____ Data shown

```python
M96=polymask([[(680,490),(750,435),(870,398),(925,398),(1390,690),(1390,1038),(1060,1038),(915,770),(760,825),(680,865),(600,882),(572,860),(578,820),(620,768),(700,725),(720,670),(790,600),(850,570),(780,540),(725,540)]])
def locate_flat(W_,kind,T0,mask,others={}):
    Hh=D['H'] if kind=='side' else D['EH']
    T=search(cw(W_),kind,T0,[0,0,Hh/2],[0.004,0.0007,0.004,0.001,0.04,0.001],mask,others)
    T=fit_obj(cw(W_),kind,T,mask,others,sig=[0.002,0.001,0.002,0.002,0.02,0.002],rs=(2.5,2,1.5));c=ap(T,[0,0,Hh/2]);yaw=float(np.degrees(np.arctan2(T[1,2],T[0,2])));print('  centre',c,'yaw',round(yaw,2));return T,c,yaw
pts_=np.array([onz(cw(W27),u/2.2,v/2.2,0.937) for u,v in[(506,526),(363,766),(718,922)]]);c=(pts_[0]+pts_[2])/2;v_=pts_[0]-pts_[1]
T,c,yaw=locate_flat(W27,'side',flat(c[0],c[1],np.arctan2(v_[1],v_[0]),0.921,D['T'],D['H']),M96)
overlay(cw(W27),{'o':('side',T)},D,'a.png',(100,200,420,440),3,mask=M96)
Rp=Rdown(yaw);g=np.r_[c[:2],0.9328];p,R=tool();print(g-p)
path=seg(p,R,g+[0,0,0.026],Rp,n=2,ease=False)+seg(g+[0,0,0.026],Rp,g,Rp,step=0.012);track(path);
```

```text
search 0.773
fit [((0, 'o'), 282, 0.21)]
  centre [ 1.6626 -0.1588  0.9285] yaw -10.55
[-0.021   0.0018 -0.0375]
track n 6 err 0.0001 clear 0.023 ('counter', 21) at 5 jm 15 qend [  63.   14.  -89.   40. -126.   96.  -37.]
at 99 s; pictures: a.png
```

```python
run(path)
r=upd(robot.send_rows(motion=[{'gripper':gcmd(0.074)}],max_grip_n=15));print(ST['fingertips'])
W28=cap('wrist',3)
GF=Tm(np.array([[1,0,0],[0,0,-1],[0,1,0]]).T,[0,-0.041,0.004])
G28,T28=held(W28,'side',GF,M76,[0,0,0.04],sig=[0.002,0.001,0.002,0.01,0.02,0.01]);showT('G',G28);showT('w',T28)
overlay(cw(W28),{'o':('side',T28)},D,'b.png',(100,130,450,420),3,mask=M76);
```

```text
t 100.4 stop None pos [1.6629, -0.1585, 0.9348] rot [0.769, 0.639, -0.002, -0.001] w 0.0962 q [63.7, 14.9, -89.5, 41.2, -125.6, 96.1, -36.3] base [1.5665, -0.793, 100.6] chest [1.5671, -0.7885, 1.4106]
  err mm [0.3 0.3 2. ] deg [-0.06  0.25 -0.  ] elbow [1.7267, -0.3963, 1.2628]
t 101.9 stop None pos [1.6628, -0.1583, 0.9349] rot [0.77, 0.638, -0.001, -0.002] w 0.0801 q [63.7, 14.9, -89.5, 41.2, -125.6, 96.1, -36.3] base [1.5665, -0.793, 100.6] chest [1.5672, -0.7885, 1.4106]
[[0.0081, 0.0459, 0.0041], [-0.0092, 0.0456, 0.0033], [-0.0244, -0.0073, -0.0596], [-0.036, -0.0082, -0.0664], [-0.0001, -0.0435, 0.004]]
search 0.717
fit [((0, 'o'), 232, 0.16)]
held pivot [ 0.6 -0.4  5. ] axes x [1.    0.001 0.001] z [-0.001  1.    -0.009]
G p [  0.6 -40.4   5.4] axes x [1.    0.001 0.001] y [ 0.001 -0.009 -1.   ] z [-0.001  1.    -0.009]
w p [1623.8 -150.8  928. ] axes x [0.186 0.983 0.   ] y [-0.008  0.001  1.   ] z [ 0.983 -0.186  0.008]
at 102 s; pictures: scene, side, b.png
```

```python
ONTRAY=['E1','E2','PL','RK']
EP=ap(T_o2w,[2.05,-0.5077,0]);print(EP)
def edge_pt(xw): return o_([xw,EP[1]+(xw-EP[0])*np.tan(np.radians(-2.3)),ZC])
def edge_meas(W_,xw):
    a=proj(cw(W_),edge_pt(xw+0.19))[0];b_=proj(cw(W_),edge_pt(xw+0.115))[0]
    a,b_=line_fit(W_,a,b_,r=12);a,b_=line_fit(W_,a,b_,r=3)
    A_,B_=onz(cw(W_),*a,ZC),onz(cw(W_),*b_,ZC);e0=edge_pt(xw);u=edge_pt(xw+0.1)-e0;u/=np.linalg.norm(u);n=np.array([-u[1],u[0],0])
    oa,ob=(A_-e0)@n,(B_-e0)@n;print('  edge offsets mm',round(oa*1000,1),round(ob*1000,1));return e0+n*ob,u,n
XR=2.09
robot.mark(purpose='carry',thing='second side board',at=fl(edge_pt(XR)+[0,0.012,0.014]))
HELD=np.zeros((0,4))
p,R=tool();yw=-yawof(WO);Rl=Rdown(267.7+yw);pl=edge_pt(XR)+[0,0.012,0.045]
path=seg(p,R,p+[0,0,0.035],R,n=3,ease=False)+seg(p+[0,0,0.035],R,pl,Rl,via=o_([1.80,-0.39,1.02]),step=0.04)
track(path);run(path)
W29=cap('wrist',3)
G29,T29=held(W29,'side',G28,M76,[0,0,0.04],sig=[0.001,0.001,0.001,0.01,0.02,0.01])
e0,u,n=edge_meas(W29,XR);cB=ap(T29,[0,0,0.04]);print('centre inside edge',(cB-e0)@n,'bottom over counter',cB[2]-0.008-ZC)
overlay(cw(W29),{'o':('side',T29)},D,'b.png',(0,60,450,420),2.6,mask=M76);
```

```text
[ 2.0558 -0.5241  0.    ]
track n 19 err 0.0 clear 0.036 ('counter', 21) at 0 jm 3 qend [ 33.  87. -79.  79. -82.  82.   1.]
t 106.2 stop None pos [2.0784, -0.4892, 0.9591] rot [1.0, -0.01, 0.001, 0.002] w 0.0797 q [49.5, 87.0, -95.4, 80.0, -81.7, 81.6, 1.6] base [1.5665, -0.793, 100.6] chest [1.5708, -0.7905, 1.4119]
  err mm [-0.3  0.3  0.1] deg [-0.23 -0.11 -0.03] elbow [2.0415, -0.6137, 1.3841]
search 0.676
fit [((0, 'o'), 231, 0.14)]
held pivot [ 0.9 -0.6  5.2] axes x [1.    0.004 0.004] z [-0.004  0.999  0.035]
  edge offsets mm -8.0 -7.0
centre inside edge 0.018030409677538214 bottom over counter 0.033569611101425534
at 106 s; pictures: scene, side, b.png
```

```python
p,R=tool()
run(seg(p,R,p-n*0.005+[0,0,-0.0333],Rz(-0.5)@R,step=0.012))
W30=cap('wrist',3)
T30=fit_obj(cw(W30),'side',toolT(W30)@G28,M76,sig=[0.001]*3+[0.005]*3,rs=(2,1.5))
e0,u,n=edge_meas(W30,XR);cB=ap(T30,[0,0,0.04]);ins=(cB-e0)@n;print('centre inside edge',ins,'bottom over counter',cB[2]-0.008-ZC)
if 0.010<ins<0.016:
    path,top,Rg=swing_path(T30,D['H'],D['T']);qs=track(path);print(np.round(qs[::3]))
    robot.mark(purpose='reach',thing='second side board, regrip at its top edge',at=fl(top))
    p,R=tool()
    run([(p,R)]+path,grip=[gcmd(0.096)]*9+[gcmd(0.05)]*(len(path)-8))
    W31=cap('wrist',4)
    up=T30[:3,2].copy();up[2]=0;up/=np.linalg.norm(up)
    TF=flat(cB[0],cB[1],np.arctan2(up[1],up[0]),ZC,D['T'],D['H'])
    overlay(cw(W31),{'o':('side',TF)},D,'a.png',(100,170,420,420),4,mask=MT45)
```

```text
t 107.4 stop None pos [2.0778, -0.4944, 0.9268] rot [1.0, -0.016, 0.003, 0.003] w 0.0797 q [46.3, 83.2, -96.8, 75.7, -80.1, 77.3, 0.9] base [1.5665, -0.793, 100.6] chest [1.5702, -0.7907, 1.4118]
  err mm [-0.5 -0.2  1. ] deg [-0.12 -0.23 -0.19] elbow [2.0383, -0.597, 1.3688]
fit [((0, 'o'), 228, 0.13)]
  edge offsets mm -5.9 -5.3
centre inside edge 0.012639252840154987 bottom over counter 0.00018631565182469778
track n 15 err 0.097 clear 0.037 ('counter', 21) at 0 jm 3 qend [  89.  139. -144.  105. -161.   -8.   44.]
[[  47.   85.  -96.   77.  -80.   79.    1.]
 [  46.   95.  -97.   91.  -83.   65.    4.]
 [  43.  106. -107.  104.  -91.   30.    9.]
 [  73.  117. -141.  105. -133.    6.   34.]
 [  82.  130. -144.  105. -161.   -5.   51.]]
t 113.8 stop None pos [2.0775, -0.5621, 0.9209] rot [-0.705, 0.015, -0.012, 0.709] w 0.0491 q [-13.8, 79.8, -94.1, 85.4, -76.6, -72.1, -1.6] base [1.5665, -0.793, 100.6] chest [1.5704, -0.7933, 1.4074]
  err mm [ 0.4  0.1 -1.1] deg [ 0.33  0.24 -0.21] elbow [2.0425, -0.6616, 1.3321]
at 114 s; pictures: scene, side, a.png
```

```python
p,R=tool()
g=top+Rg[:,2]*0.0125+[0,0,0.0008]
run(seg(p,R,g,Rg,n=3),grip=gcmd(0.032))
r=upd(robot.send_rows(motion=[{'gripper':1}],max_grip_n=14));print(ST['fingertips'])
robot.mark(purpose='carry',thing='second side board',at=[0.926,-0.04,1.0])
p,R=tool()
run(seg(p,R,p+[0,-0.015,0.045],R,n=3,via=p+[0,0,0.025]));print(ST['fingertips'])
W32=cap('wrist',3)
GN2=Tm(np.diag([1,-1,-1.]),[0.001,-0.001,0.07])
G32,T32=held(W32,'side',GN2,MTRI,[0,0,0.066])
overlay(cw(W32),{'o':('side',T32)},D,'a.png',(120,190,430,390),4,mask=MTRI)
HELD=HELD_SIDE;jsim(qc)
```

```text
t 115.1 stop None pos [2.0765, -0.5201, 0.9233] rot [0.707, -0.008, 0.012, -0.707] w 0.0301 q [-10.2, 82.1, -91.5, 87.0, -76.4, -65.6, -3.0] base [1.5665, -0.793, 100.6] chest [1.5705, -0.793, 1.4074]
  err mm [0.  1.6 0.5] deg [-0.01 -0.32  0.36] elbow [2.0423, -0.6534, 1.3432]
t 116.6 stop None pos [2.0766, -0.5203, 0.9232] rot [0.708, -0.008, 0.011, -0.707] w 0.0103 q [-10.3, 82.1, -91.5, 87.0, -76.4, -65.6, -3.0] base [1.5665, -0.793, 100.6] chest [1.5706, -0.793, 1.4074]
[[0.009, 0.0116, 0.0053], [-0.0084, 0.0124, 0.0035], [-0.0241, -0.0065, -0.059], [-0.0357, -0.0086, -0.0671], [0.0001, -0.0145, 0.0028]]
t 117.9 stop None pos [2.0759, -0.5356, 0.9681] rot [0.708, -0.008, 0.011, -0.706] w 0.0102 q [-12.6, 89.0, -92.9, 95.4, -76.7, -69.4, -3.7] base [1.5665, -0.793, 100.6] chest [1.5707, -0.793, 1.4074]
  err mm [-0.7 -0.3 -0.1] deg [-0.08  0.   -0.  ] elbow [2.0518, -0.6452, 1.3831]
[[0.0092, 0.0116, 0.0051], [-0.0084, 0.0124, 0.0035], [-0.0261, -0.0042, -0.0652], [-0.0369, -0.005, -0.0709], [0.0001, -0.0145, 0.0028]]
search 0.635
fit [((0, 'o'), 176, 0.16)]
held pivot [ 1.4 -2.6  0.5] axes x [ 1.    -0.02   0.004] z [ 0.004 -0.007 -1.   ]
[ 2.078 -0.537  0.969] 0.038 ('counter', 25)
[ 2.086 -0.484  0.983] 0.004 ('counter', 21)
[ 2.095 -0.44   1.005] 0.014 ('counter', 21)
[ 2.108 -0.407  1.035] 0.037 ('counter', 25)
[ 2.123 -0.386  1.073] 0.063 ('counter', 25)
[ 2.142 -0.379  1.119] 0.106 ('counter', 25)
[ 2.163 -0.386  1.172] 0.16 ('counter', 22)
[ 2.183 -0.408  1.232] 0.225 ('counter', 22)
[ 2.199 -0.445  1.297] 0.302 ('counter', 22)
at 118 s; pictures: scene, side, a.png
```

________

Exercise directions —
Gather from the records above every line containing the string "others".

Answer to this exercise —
def locate_flat(W_,kind,T0,mask,others={}):
    T=search(cw(W_),kind,T0,[0,0,Hh/2],[0.004,0.0007,0.004,0.001,0.04,0.001],mask,others)
    T=fit_obj(cw(W_),kind,T,mask,others,sig=[0.002,0.001,0.002,0.002,0.02,0.002],rs=(2.5,2,1.5));c=ap(T,[0,0,Hh/2]);yaw=float(np.degrees(np.arctan2(T[1,2],T[0,2])));print('  centre',c,'yaw',round(yaw,2));return T,c,yaw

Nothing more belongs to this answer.